A doubly linked list node contains:
- data → value stored
- prev → pointer to previous node
- next → pointer to next node
After insertion:
- New node becomes the new head
- Its prev = NULL
- Its next = old head
- Old head’s prev = new node
Approach 1 — Basic Pointer Adjustment
Steps
- Create a new node with value X.
- Set newNode.next = head.
- Set newNode.prev = NULL.
- If head is not NULL → set head.prev = newNode.
- Update head to newNode.
Time Complexity
O(1)
Space Complexity
O(1)
C Implementation
// While running this code, replace all #include "..." with #include <...>
#include "stdio.h"
#include "stdlib.h"
struct Node {
int data;
struct Node* prev;
struct Node* next;
};
struct Node* insertAtBeginning(struct Node* head, int x) {
struct Node* newNode = (struct Node*)malloc(sizeof(struct Node));
newNode->data = x;
newNode->prev = NULL;
newNode->next = head;
if (head != NULL)
head->prev = newNode;
return newNode;
}
void printList(struct Node* head) {
while (head != NULL) {
printf("%d ", head->data);
head = head->next;
}
}
int main() {
struct Node* head = NULL;
head = insertAtBeginning(head, 10);
head = insertAtBeginning(head, 20);
printList(head);
return 0;
}
Output
20 10
C++ Implementation
// While running this code, replace all #include "..." with #include <...>
#include "iostream"
using namespace std;
class Node {
public:
int data;
Node* prev;
Node* next;
Node(int x) {
data = x;
prev = NULL;
next = NULL;
}
};
Node* insertAtBeginning(Node* head, int x) {
Node* newNode = new Node(x);
newNode->next = head;
if (head != NULL)
head->prev = newNode;
return newNode;
}
void printList(Node* head) {
while (head != NULL) {
cout << head->data << " ";
head = head->next;
}
}
int main() {
Node* head = NULL;
head = insertAtBeginning(head, 10);
head = insertAtBeginning(head, 20);
printList(head);
return 0;
}
Output
20 10
Java Implementation
class Node {
int data;
Node prev, next;
Node(int d) {
data = d;
prev = next = null;
}
}
public class Main {
static Node insertAtBeginning(Node head, int x) {
Node newNode = new Node(x);
newNode.next = head;
if (head != null)
head.prev = newNode;
return newNode;
}
static void printList(Node head) {
while (head != null) {
System.out.print(head.data + " ");
head = head.next;
}
}
public static void main(String[] args) {
Node head = null;
head = insertAtBeginning(head, 10);
head = insertAtBeginning(head, 20);
printList(head);
}
}
Output
20 10
Python Implementation
class Node:
def __init__(self, data):
self.data = data
self.prev = None
self.next = None
def insert_at_beginning(head, x):
new_node = Node(x)
new_node.next = head
if head:
head.prev = new_node
return new_node
def print_list(head):
while head:
print(head.data, end=" ")
head = head.next
head = None
head = insert_at_beginning(head, 10)
head = insert_at_beginning(head, 20)
print_list(head)
Output
20 10
JavaScript Implementation
class Node {
constructor(data) {
this.data = data;
this.prev = null;
this.next = null;
}
}
function insertAtBeginning(head, x) {
let newNode = new Node(x);
newNode.next = head;
if (head !== null)
head.prev = newNode;
return newNode;
}
function printList(head) {
while (head !== null) {
process.stdout.write(head.data + " ");
head = head.next;
}
}
let head = null;
head = insertAtBeginning(head, 10);
head = insertAtBeginning(head, 20);
printList(head);
Output
20 10
Approach 2 — Using Constructor + Helper Function
Idea
In this approach, we modularize the process by using a helper function (or constructor) to create the new node.

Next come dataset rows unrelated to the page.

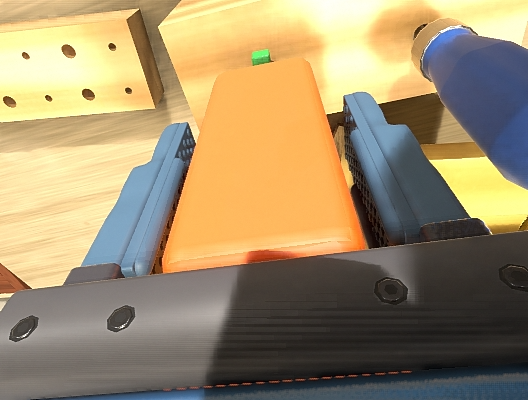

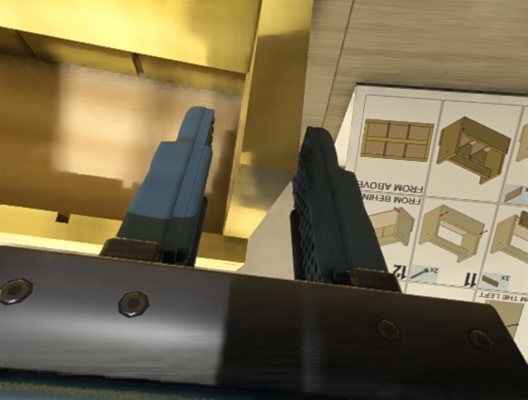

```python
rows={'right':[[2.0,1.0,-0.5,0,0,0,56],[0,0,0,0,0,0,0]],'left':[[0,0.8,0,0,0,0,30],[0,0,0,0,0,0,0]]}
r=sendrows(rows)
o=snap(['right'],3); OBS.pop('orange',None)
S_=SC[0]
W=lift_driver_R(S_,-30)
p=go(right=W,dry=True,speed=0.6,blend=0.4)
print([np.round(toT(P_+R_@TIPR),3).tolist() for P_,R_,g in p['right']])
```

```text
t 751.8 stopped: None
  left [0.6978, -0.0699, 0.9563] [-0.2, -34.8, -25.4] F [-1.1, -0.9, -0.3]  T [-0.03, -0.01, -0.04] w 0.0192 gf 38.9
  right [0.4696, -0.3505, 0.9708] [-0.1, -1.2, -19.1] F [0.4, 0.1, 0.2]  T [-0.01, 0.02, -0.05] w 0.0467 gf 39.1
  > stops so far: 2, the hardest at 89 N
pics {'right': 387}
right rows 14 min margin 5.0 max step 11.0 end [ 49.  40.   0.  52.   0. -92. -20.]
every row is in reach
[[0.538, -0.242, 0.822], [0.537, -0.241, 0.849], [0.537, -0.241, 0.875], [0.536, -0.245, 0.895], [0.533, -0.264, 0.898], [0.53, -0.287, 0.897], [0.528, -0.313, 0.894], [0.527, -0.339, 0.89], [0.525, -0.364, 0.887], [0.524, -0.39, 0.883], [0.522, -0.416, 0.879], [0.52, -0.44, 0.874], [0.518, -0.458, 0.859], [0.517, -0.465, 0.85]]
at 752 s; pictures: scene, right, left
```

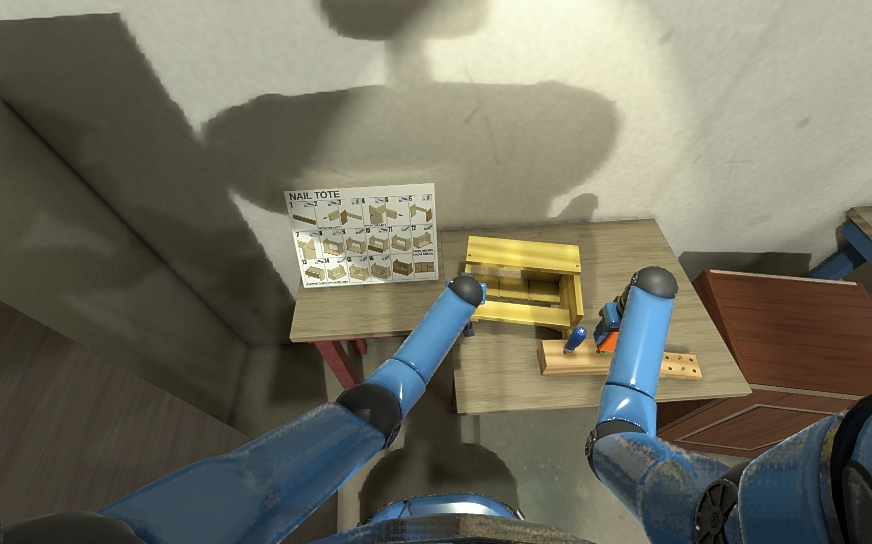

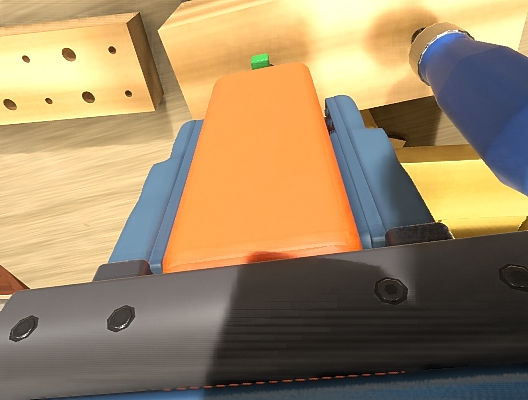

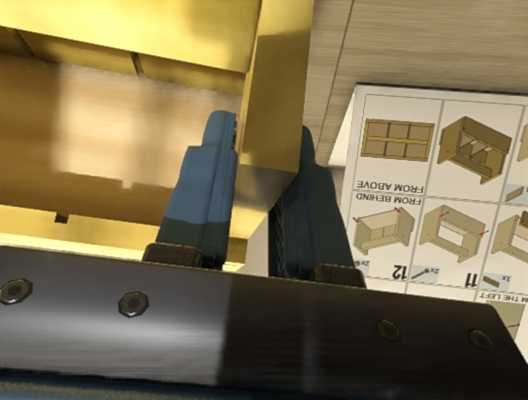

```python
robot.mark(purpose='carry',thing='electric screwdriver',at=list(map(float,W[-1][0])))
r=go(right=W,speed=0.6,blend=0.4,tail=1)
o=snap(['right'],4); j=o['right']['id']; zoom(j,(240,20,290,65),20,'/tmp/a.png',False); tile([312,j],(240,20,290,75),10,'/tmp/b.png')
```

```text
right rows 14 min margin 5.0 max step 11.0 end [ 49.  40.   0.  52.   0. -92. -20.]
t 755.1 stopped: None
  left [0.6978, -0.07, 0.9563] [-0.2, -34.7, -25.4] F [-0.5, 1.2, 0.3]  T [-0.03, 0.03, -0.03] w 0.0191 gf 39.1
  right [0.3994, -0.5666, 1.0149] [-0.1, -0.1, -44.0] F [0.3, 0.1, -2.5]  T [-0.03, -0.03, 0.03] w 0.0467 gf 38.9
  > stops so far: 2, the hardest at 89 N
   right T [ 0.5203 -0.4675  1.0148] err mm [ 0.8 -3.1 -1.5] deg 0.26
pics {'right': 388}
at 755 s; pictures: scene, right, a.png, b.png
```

This improves code readability and reusability, especially in large implementations.
Instead of directly creating and linking the node inside the insertion function, we:
- Create the node using a helper function
- Handle empty list case separately
- Link pointers only if the list exists
- Return the new head
This approach is commonly used in production-level code where node creation logic may be reused.
Steps
- Create a new node using helper function
- If head is NULL
→ return new node (it becomes the head) - Otherwise
- Set newNode.next = head
- Set head.prev = newNode
- Return new node as new head
Time Complexity
O(1)
Insertion at the beginning does not depend on list size.
Only constant pointer updates are performed.
Space Complexity
O(1) auxiliary space
No extra memory except the new node being inserted.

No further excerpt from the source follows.